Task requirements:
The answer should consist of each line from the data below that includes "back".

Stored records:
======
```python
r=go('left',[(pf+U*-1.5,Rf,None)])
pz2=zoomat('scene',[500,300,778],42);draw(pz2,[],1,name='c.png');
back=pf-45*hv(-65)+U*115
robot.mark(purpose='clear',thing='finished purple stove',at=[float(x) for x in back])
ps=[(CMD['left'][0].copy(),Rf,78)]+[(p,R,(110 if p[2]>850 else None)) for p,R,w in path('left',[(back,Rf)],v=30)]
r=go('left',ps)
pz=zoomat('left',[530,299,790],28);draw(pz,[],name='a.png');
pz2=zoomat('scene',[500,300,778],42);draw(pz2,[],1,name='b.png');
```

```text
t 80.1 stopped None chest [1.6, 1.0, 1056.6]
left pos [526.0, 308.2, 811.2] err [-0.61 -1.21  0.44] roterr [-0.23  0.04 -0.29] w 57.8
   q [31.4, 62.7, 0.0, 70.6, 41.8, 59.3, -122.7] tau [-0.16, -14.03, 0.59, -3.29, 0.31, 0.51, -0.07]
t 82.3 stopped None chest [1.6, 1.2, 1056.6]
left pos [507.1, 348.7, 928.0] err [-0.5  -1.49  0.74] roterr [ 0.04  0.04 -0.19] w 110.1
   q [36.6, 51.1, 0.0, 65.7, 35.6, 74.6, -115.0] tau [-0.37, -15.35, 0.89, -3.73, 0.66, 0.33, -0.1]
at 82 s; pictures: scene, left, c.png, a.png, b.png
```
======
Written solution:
back=pf-45*hv(-65)+U*115
robot.mark(purpose='clear',thing='finished purple stove',at=[float(x) for x in back])
ps=[(CMD['left'][0].copy(),Rf,78)]+[(p,R,(110 if p[2]>850 else None)) for p,R,w in path('left',[(back,Rf)],v=30)]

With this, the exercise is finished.